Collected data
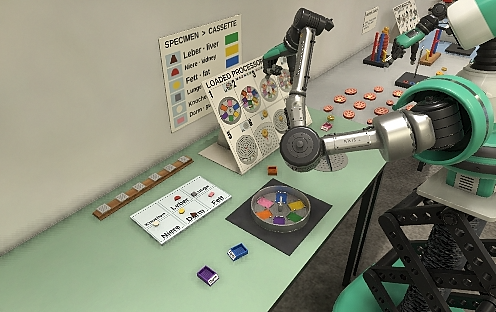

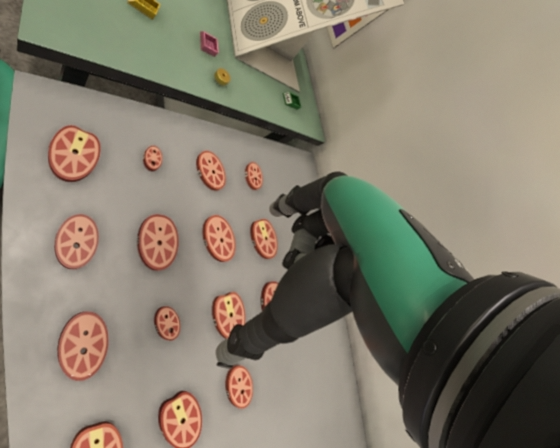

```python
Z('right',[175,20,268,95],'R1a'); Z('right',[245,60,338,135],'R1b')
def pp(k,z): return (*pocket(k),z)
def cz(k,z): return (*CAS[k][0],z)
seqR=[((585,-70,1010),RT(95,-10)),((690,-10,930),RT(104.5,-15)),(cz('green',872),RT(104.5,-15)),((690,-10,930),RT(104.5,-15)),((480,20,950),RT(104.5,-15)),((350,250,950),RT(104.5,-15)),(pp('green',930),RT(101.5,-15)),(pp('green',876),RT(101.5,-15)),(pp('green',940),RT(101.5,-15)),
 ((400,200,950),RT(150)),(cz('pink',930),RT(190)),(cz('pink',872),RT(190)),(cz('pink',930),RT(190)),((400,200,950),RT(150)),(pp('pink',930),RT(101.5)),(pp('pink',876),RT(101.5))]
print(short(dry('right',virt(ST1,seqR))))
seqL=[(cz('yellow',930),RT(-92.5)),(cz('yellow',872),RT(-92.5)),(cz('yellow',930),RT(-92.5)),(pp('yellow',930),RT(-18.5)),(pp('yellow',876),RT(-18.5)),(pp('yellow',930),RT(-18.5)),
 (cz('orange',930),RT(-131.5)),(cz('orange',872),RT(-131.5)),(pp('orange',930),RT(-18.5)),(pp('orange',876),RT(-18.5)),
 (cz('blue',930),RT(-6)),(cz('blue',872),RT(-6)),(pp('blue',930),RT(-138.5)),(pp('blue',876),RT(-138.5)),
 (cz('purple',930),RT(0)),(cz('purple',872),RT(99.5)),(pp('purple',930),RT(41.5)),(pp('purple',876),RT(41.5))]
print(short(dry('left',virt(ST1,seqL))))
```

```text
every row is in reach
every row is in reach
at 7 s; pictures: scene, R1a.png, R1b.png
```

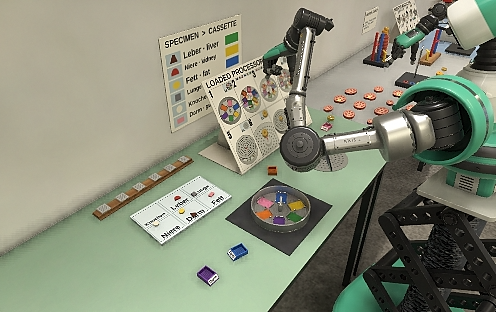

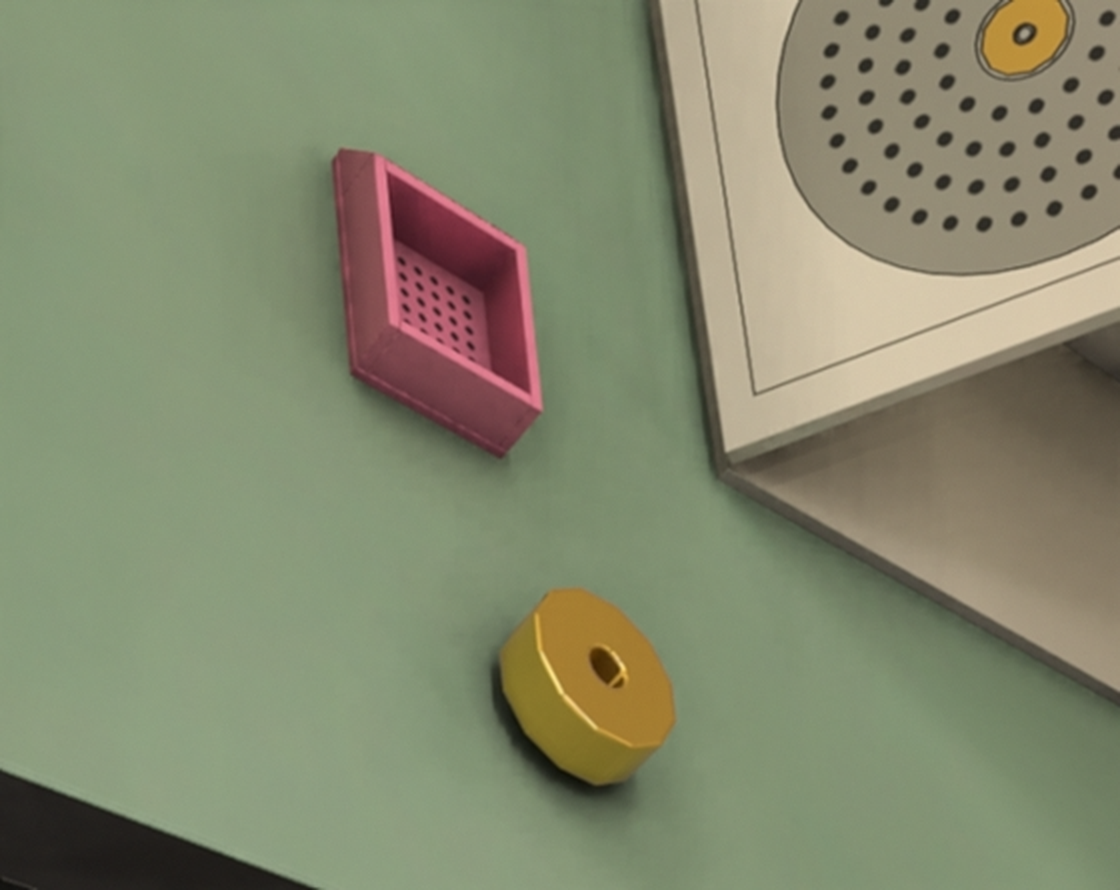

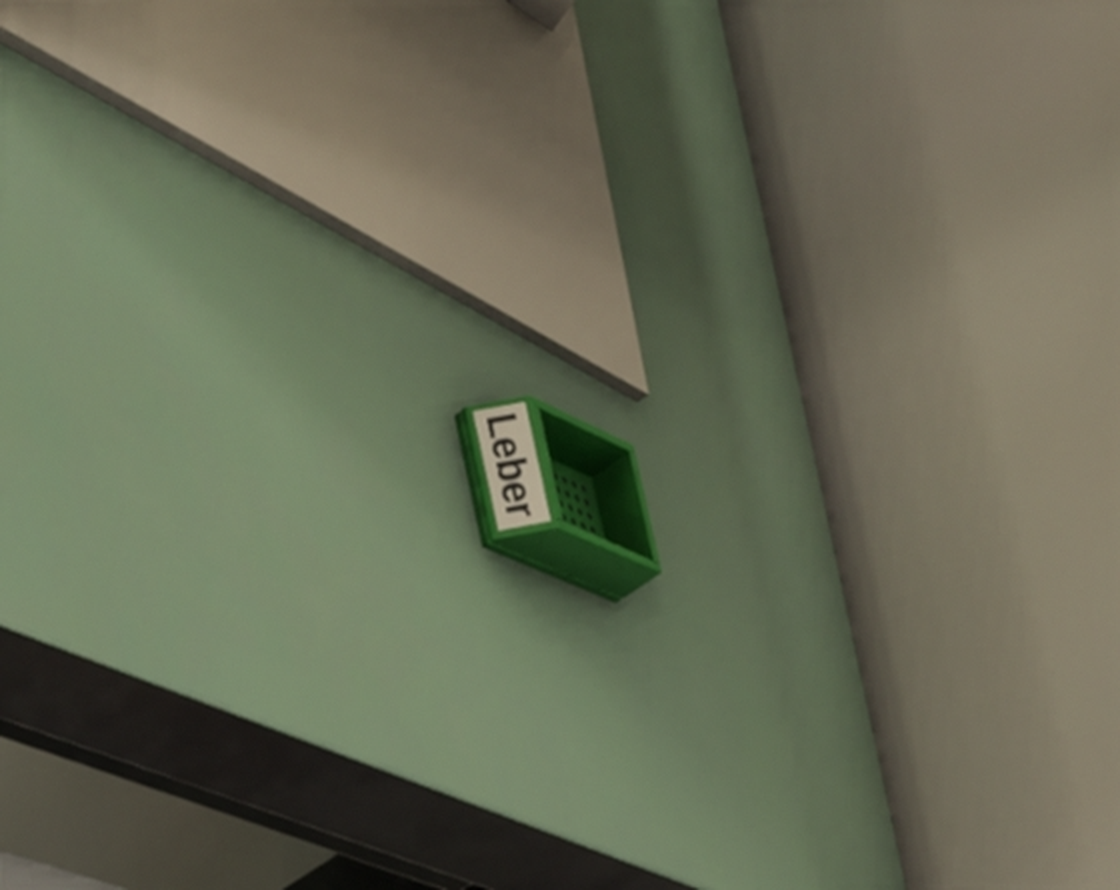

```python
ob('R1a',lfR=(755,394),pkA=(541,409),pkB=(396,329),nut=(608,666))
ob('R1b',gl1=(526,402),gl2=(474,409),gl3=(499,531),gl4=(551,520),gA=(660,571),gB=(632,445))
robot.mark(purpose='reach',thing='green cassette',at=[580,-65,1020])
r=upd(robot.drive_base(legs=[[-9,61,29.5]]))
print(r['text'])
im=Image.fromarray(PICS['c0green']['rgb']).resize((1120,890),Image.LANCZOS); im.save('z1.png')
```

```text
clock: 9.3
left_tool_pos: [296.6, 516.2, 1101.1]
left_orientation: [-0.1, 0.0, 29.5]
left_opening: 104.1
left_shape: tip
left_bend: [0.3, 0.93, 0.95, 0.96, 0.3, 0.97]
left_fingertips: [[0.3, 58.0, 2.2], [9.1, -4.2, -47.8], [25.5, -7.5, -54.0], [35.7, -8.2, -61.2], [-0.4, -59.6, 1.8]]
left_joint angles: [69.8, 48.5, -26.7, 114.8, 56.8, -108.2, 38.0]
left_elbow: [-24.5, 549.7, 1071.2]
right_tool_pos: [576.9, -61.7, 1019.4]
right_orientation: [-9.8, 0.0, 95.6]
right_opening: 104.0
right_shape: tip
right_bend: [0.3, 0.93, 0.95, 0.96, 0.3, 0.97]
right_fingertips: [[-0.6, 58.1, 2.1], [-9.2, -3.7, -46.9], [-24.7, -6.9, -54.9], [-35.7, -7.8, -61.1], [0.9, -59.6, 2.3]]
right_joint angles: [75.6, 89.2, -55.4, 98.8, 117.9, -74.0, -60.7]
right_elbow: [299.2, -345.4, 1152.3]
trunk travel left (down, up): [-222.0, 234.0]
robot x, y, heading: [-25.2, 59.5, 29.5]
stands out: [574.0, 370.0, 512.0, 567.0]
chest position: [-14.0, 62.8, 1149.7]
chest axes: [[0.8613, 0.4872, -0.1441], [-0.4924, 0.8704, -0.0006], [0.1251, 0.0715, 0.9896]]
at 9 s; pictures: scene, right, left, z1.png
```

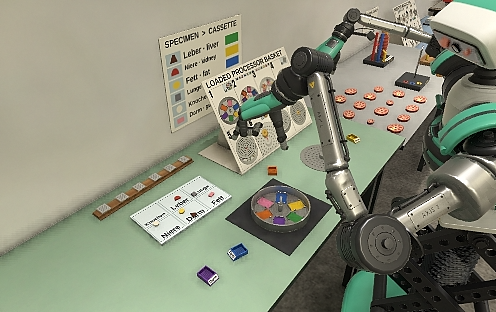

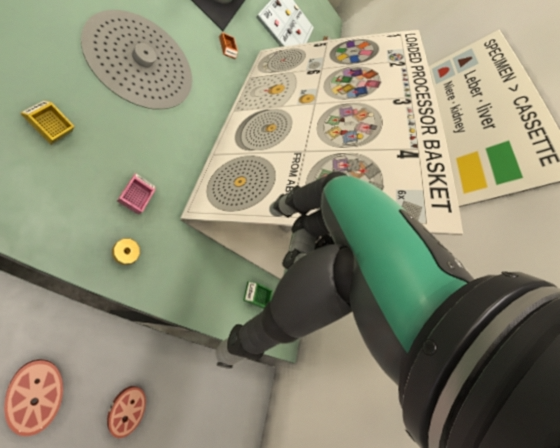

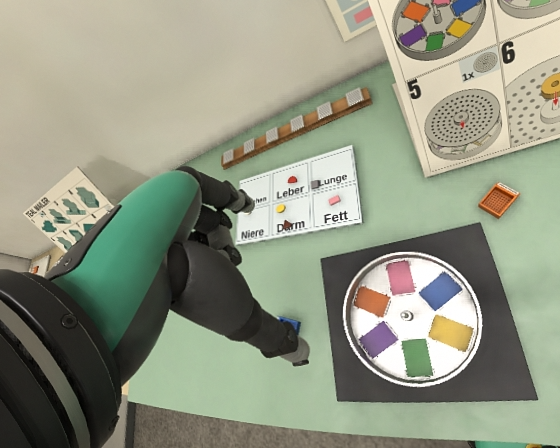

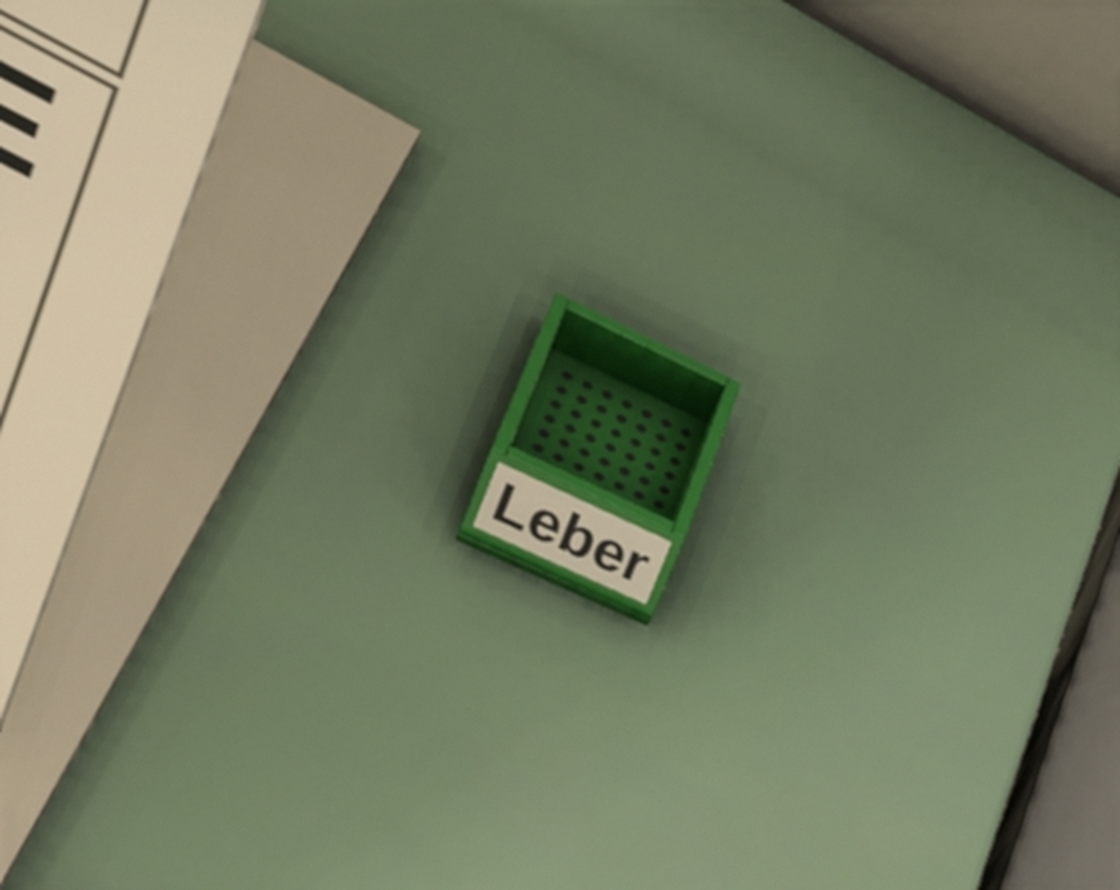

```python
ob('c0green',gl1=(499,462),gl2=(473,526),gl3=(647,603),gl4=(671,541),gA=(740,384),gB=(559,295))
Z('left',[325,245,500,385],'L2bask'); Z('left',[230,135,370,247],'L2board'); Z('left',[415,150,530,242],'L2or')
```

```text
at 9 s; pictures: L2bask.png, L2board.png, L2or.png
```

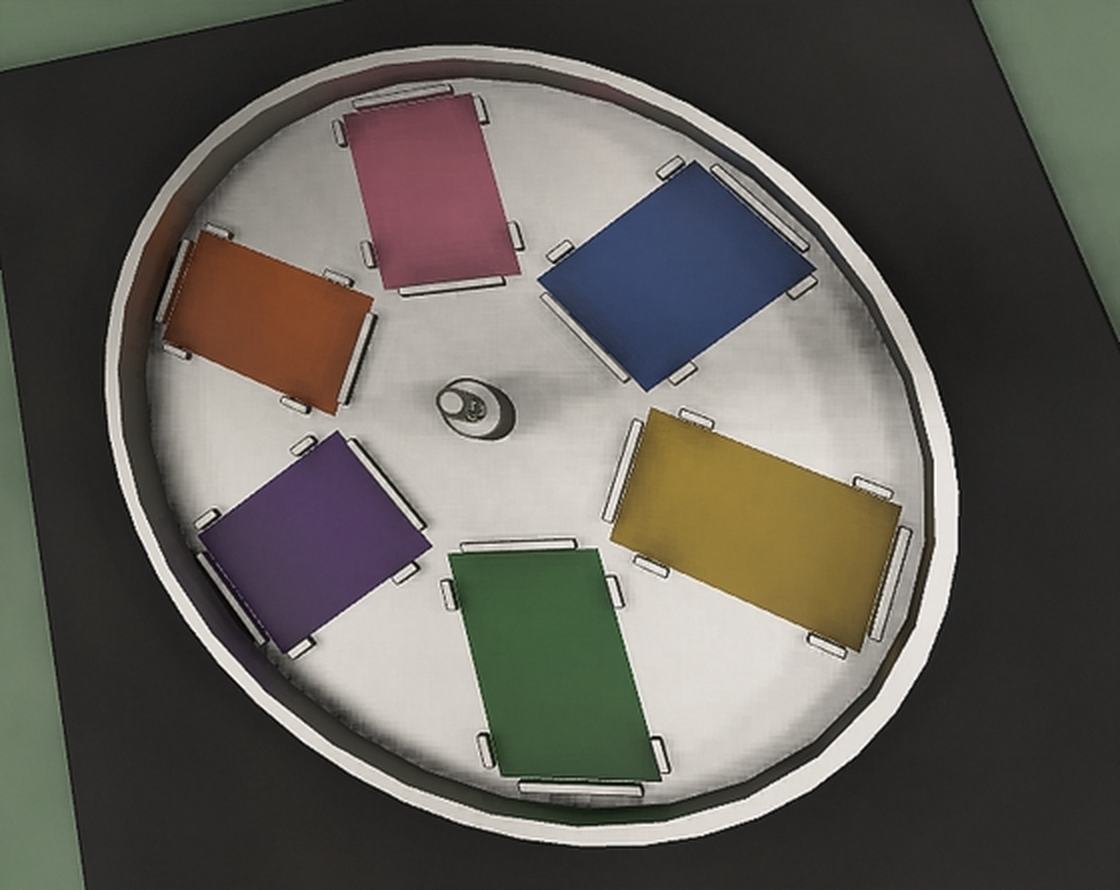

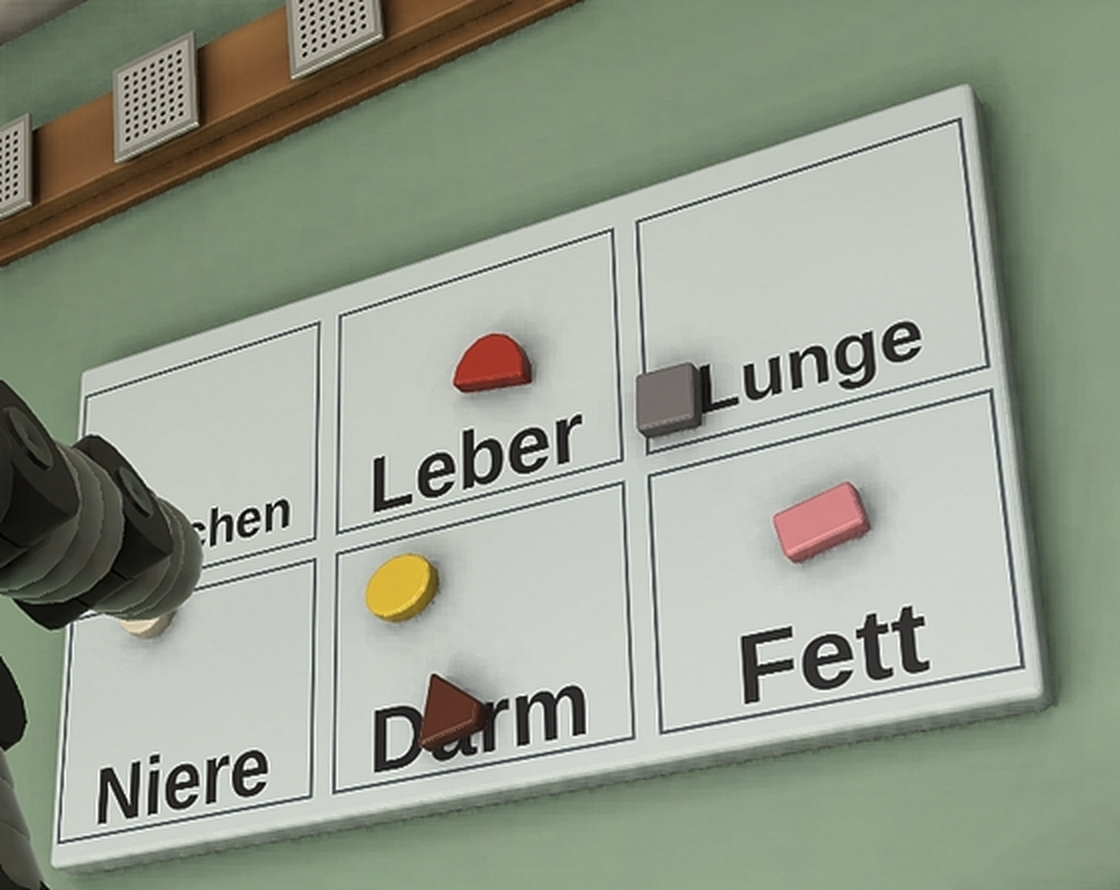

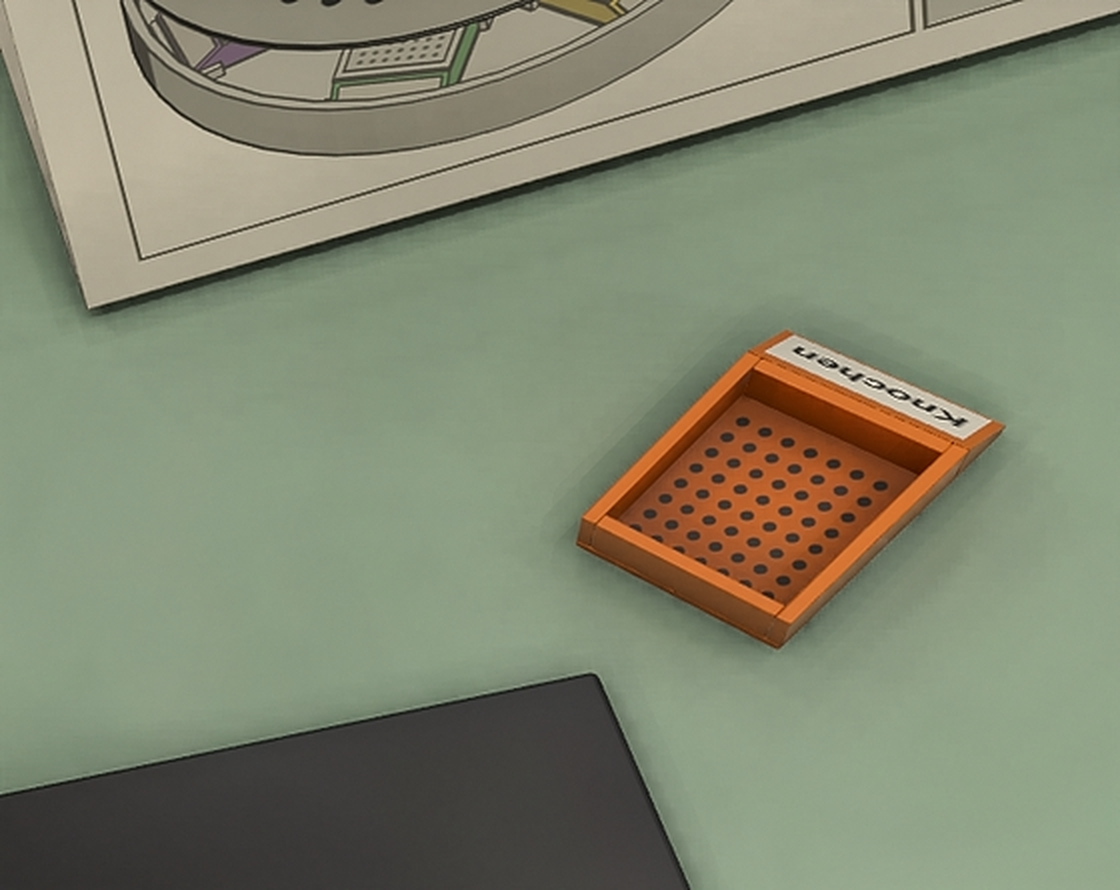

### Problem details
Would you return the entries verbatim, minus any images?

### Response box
```python
Z('right',[175,20,268,95],'R1a'); Z('right',[245,60,338,135],'R1b')
def pp(k,z): return (*pocket(k),z)
def cz(k,z): return (*CAS[k][0],z)
seqR=[((585,-70,1010),RT(95,-10)),((690,-10,930),RT(104.5,-15)),(cz('green',872),RT(104.5,-15)),((690,-10,930),RT(104.5,-15)),((480,20,950),RT(104.5,-15)),((350,250,950),RT(104.5,-15)),(pp('green',930),RT(101.5,-15)),(pp('green',876),RT(101.5,-15)),(pp('green',940),RT(101.5,-15)),
 ((400,200,950),RT(150)),(cz('pink',930),RT(190)),(cz('pink',872),RT(190)),(cz('pink',930),RT(190)),((400,200,950),RT(150)),(pp('pink',930),RT(101.5)),(pp('pink',876),RT(101.5))]
print(short(dry('right',virt(ST1,seqR))))
seqL=[(cz('yellow',930),RT(-92.5)),(cz('yellow',872),RT(-92.5)),(cz('yellow',930),RT(-92.5)),(pp('yellow',930),RT(-18.5)),(pp('yellow',876),RT(-18.5)),(pp('yellow',930),RT(-18.5)),
 (cz('orange',930),RT(-131.5)),(cz('orange',872),RT(-131.5)),(pp('orange',930),RT(-18.5)),(pp('orange',876),RT(-18.5)),
 (cz('blue',930),RT(-6)),(cz('blue',872),RT(-6)),(pp('blue',930),RT(-138.5)),(pp('blue',876),RT(-138.5)),
 (cz('purple',930),RT(0)),(cz('purple',872),RT(99.5)),(pp('purple',930),RT(41.5)),(pp('purple',876),RT(41.5))]
print(short(dry('left',virt(ST1,seqL))))
```

```text
every row is in reach
every row is in reach
at 7 s; pictures: scene, R1a.png, R1b.png
```




```python
ob('R1a',lfR=(755,394),pkA=(541,409),pkB=(396,329),nut=(608,666))
ob('R1b',gl1=(526,402),gl2=(474,409),gl3=(499,531),gl4=(551,520),gA=(660,571),gB=(632,445))
robot.mark(purpose='reach',thing='green cassette',at=[580,-65,1020])
r=upd(robot.drive_base(legs=[[-9,61,29.5]]))
print(r['text'])
im=Image.fromarray(PICS['c0green']['rgb']).resize((1120,890),Image.LANCZOS); im.save('z1.png')
```

```text
clock: 9.3
left_tool_pos: [296.6, 516.2, 1101.1]
left_orientation: [-0.1, 0.0, 29.5]
left_opening: 104.1
left_shape: tip
left_bend: [0.3, 0.93, 0.95, 0.96, 0.3, 0.97]
left_fingertips: [[0.3, 58.0, 2.2], [9.1, -4.2, -47.8], [25.5, -7.5, -54.0], [35.7, -8.2, -61.2], [-0.4, -59.6, 1.8]]
left_joint angles: [69.8, 48.5, -26.7, 114.8, 56.8, -108.2, 38.0]
left_elbow: [-24.5, 549.7, 1071.2]
right_tool_pos: [576.9, -61.7, 1019.4]
right_orientation: [-9.8, 0.0, 95.6]
right_opening: 104.0
right_shape: tip
right_bend: [0.3, 0.93, 0.95, 0.96, 0.3, 0.97]
right_fingertips: [[-0.6, 58.1, 2.1], [-9.2, -3.7, -46.9], [-24.7, -6.9, -54.9], [-35.7, -7.8, -61.1], [0.9, -59.6, 2.3]]
right_joint angles: [75.6, 89.2, -55.4, 98.8, 117.9, -74.0, -60.7]
right_elbow: [299.2, -345.4, 1152.3]
trunk travel left (down, up): [-222.0, 234.0]
robot x, y, heading: [-25.2, 59.5, 29.5]
stands out: [574.0, 370.0, 512.0, 567.0]
chest position: [-14.0, 62.8, 1149.7]
chest axes: [[0.8613, 0.4872, -0.1441], [-0.4924, 0.8704, -0.0006], [0.1251, 0.0715, 0.9896]]
at 9 s; pictures: scene, right, left, z1.png
```





```python
ob('c0green',gl1=(499,462),gl2=(473,526),gl3=(647,603),gl4=(671,541),gA=(740,384),gB=(559,295))
Z('left',[325,245,500,385],'L2bask'); Z('left',[230,135,370,247],'L2board'); Z('left',[415,150,530,242],'L2or')
```

```text
at 9 s; pictures: L2bask.png, L2board.png, L2or.png
```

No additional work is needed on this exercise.